First of all I understand your aggrivation, and you have every right to be upset. I have a 2 year old as well and would get extreamly upset when he would get bit at daycare when he was a little younger. Before and while i was pregnant I was also the Assistant Director of a child care center. And I also have an AS in Early Childhood Education. Biting is a tough stage. Once one kid starts doing it, it tends to spread around the room, so be prepared for that. The only thing that a childcare center can do is put the biter in time out. If it is continues and the owener or director feels it is appropriate (some owners don't want to loose the money) they can kick the child out of the center. When your aggrivated just remember that these are 2 year olds. They are learning to communicate appropriately and need to have patients with them. Like I said being a parent I know that is extreamly hard you are so upset that your poor baby is hurt. Also be prepared for your son to possibley start biting. Espically if he was bitten over a toy or something like that and say that the other child got what he wanted when he bit. Talk to him about using his words, (i know it sounds a little over the top, but believe me they understand) stuff like please thank you and no. Although I bet if he is anything like mine he has the no part down lol. And of course teach him to share. If parents are working on this at home and the teacher is at the child care center it should really help with whats going on in the classroom. Good luck.

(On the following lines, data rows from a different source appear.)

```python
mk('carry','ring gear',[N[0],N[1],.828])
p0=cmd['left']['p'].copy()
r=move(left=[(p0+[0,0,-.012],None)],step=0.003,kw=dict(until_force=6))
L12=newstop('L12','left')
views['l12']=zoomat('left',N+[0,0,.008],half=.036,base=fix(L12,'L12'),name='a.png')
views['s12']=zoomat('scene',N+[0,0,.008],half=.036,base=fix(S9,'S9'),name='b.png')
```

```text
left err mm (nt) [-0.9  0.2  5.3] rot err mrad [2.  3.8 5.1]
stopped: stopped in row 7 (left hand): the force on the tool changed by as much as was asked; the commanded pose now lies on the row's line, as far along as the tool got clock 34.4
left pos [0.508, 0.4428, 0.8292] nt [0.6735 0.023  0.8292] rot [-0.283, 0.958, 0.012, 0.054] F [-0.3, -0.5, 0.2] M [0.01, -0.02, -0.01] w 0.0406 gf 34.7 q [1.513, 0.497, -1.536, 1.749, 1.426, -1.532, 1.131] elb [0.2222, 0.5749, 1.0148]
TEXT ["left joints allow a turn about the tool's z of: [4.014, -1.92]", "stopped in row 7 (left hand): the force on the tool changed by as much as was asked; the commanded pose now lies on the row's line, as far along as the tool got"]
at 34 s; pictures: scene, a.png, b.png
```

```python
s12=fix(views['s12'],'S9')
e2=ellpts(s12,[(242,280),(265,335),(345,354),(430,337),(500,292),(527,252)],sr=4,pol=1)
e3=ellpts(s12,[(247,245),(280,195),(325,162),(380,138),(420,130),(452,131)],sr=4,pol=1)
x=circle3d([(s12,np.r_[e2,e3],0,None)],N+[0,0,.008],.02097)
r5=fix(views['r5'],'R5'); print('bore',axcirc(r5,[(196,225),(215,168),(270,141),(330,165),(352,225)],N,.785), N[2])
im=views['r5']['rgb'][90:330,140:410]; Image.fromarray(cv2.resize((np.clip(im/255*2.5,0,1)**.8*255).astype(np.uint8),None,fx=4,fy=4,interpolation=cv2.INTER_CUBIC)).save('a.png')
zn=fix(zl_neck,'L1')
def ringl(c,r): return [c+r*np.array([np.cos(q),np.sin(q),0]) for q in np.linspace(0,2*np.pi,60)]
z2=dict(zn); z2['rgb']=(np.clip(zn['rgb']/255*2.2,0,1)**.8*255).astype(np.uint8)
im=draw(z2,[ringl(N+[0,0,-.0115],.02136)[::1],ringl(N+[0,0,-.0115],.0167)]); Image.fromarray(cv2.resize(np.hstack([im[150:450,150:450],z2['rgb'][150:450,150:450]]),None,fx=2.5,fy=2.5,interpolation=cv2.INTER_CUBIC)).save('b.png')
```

I would ask you daycare what type of action was taken on the child that bit your son. You are paying this place to take well care of your son, while you are away, at work. And for something of this nature to happen in their presence would not make me very happy! I would see where that takes me. Maybe even ask for the parents of the child to call you so you could speak with them? Personally, I don't know if my child would be returning to a daycare at which a child bit my son and no action was taken to correct it.
Yes centers can do something but I have to say that I have worked in preschools and Family Child Care for 7 years and biting is a natural stage. All children will bite at some point. Talk to the teacher adn find out what child it was and if this is a pattern then ask to keep your child seperated or under a closer watch the important thing is to make sure your son doesnt start biting too.
I worked at a daycare for 2 years and kids get bit all the time...you cant really stop it for happening all u can do is tell the owner or someone that workes there that it happened and then they need to tell the kids parents who bit your kid something about it...its really just a natural thing...they had this one woman that was jumping from daycare to daycare b/c her girl was getting bit and of course she got bit again at our daycare but we explained to her thats its going to happen...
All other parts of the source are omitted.